Gran parte de nuestra familia se perdió entre las cenizas y los escombros de la shoá y siempre los recordamos. Aunque tenemos seres amados en Tablada no somos de entronizar la muerte, preferimos mantener vivo su recuerdo hablando de ellos. Nos gusta estar con los viejos que aún están con nosotros, los que tienen más vivido, los que nos pueden contar.

La libertad y la responsabilidad. Mi casa es una casa judía porque hacemos un culto de la libertad y la responsabilidad. En mi casa nunca le estuvimos atrás a nuestros hijos recordándoles su responsabilidad, no los despertamos para ir a la escuela, no les indicamos que fueran a hacer los deberes, nos les preguntábamos si habían estudiado aún cuando el estudio siempre fue una primera prioridad. Era claro que la escuela era su responsabilidad, si no estudiaban tendrían que ir a dar examen a fin de año, ése era su problema no el nuestro. Cada uno sabe lo que tiene que hacer, cosa que no significa que siempre se haga, pero cada uno lo sabe y se hace cargo de las consecuencias. Nadie es discriminado por su forma de pensar ni por sus gustos.

El estudiar. Mi casa es una casa judía porque tenemos en alta estima al conocimiento.

El estudio, la formación intelectual, la reflexión, el juicio crítico, el develamiento de manipulaciones y trampas, el cuestionamiento de historias oficiales mistificadoras, todo esto ha sido pan de todos los días. La discusión política, la revisión de los supuestos atrás de la manipulación mediática eran y son ejes de nuestras conversaciones, aún cuando los chicos eran pequeños. Podía no haber dinero para alguna ropa o alguna diversión o algún mueble, pero si el tema era un libro, o un curso, o una carrera, el dinero aparecía, siempre lo hemos podido afrontar. Y no sólo el dinero, también el estímulo, el reconocimiento, el contento compartido por cada logro, por cada título. La lectura y el aliento a la expresión artística expresan el valor que le atribuimos a estas actividades.

El dinero. Mi casa es una casa judía porque tenemos una economía transparente y solidaria. En casa se trabaja o se estudia o se trabaja y se estudia. No hay mantenidos ni preferidos ni aprovechados. Todos saben de qué y cuánto se dispone. Cada uno se ocupa de su propia economía pero acude sin dudar cuando a otro le hace falta. Se alienta el cuidado del dinero pero no se le atribuye más valor que el que tiene, tiene el valor de la herramienta, no es un fin en sí mismo. Mantenemos las cuentas claras, nos pagamos las deudas, y todos sabemos que “si se puede” lo haremos y “si no se puede”, entonces, no. Si algún amigo o pariente ha necesitado y estaba a nuestro alcance, siempre contó con nosotros.

La música. Mi casa es una casa judía porque la música es una presencia tangible. Tenemos un piano y una guitarra, tenemos viejos y polvorientos long-plays, cajones llenos de cassettes y estantes rebosantes de cidis, nos gusta todo tipo de música. Cantamos, bailamos, no le tenemos miedo al contacto físico ni a la alegría ni a la emoción. Se nos mezclan Fito Páez, Silvio Rodríguez, Los Redonditos de Ricota, la Negra Sosa, Pugliese, Piazzola, Julio Sosa y Goyeneche con Chava Alberstein, Benzion Witler, Louis Armstrong, Los Beatles, Benny Goodman, Charles Aznavour, Mozart y Satie.

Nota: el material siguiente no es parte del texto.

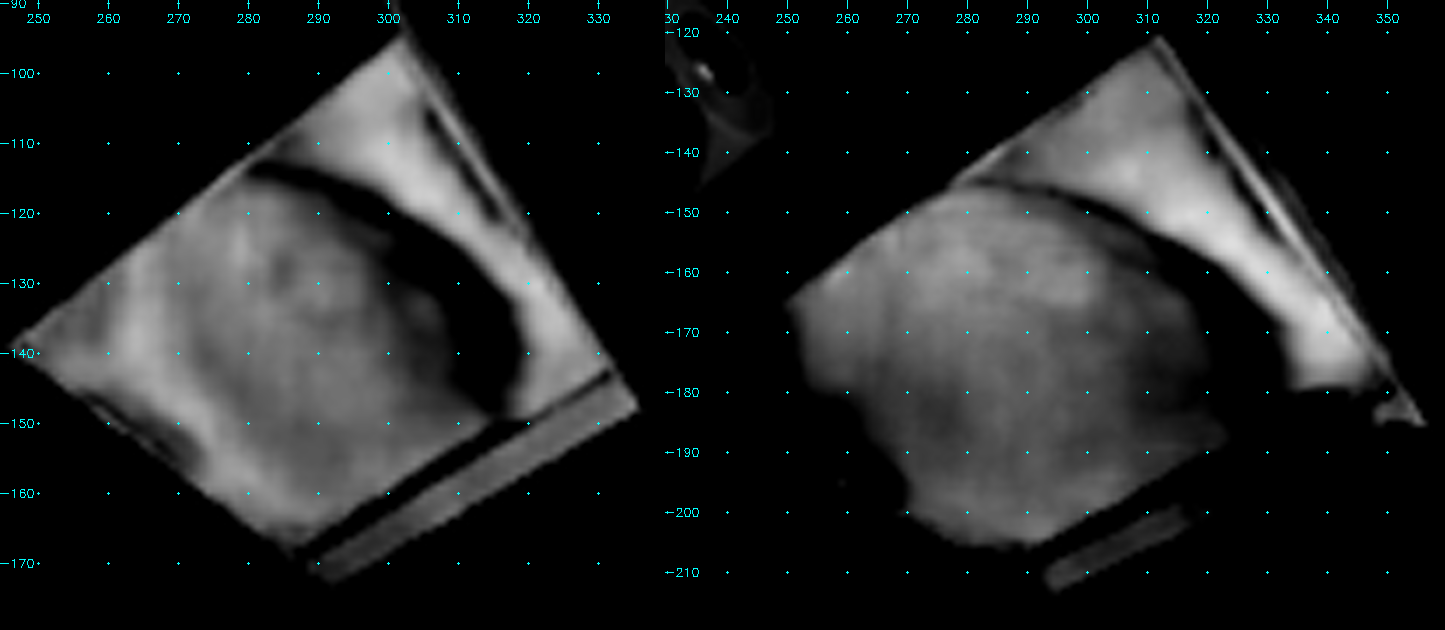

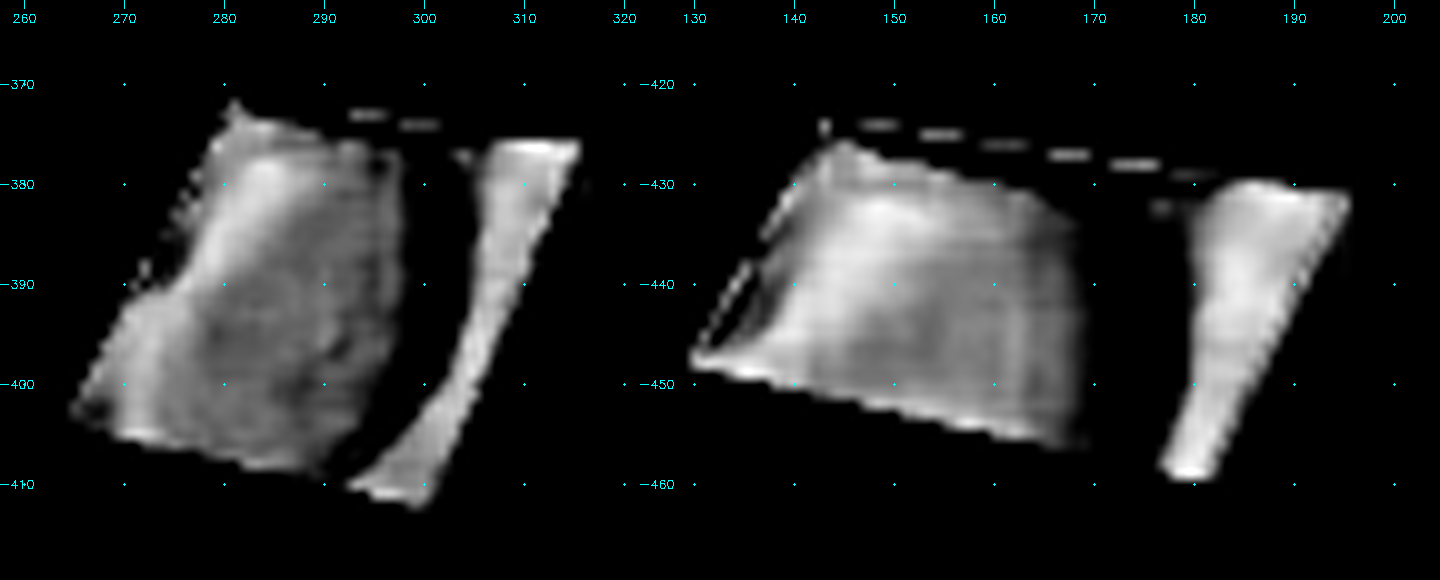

Las redes. Mi casa es una casa judía porque nos gusta tener y recibir amigos. Tenemos clara vivencia del tramado en el que vivimos, alimentamos las relaciones con amigos y parientes, con gente que queremos, nos apoyamos, nos sostenemos, nos hacemos compañía, compartimos tanto las amarguras como las dulzuras del todos los días, los nacimientos, las muertes, los casamientos, los embarazos, las enfermedades, los viajes, los cumpleaños...

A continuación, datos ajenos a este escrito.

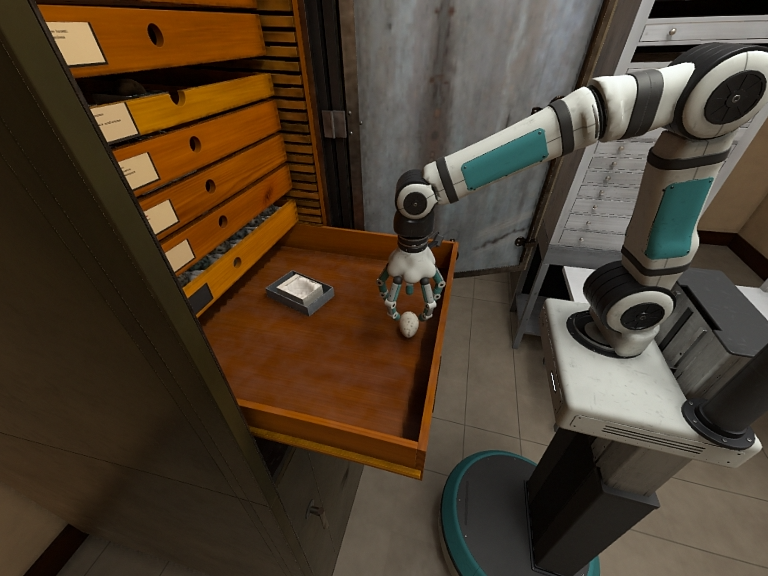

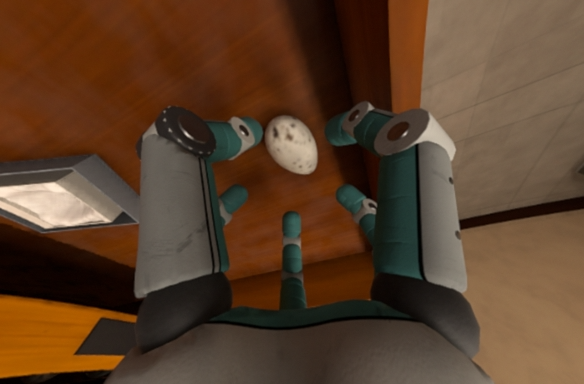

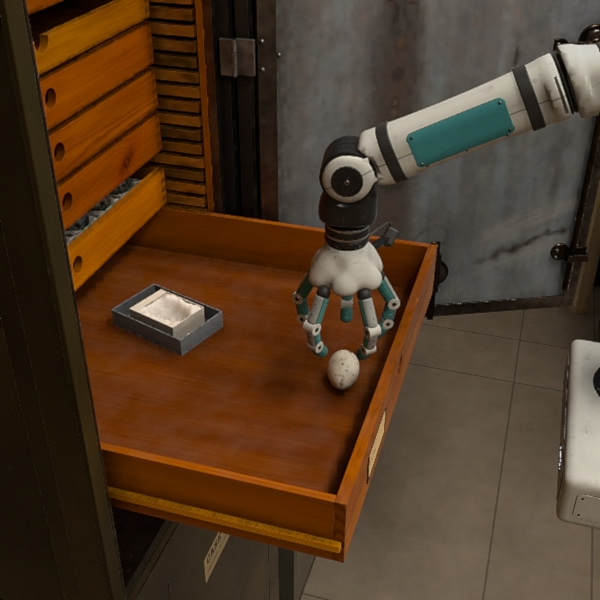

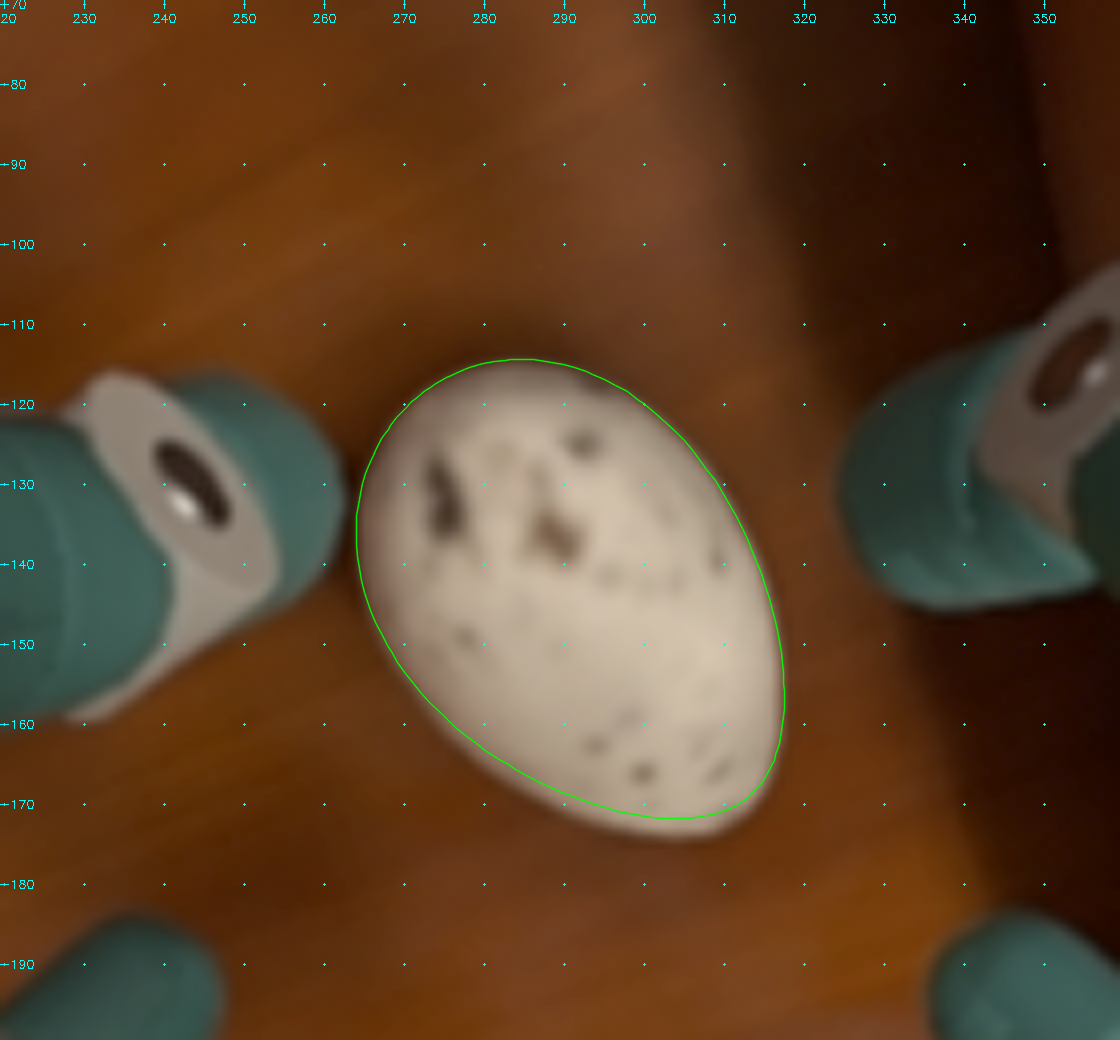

Por todo eso, mi casa es una casa judía. Mi casa no es una casa fácil, ni ordenada, es más bien una casa viva, apasionada, nunca aburrida, donde circulan amores y odios, vivos y muertos, por momentos incómoda pero en donde cada uno de nosotros siente y sabe que puede contar con el otro.

Mi casa es una casa judía porque no es necesario que estemos en casa para estar en casa. Cualquier lugar puede ser “en casa”, basta con que nos encontremos, donde sea, pues el sólo saber que estamos, que somos quienes somos, levanta las paredes que nos hacen sentir en casa.